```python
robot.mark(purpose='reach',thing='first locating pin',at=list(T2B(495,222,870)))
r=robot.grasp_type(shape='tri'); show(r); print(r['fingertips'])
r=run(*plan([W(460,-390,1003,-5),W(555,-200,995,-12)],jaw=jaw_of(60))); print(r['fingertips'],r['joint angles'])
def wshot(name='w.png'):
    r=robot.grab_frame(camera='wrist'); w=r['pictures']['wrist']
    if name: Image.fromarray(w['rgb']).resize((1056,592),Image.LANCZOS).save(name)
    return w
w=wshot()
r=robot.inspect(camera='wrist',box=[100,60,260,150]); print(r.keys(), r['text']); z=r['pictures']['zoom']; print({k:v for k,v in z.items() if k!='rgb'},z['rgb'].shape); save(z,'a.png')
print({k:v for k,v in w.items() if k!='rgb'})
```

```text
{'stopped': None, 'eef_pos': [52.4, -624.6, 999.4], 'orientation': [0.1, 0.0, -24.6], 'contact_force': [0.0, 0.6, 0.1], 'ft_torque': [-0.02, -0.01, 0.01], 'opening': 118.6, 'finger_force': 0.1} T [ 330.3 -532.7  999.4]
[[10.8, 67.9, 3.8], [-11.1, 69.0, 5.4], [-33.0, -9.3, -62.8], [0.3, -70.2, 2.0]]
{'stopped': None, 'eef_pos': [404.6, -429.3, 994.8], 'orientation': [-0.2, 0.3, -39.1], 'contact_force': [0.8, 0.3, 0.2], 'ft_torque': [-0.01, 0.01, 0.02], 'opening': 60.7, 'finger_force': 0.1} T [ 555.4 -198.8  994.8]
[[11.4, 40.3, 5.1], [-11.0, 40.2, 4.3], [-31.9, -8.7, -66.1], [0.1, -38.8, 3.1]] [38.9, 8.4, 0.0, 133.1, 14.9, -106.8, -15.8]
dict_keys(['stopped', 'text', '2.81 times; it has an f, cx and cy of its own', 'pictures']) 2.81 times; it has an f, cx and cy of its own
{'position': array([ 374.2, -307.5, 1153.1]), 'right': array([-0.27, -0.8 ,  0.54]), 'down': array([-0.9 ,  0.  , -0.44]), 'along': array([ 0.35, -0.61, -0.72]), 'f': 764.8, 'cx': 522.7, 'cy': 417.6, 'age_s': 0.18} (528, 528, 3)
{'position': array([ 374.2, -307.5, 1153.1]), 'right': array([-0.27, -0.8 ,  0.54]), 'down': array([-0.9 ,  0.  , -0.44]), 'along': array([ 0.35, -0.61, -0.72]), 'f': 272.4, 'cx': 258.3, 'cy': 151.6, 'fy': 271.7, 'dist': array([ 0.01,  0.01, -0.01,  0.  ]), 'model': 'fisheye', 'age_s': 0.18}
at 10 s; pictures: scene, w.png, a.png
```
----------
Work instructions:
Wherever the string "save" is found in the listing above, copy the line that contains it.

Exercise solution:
    if name: Image.fromarray(w['rgb']).resize((1056,592),Image.LANCZOS).save(name)
r=robot.inspect(camera='wrist',box=[100,60,260,150]); print(r.keys(), r['text']); z=r['pictures']['zoom']; print({k:v for k,v in z.items() if k!='rgb'},z['rgb'].shape); save(z,'a.png')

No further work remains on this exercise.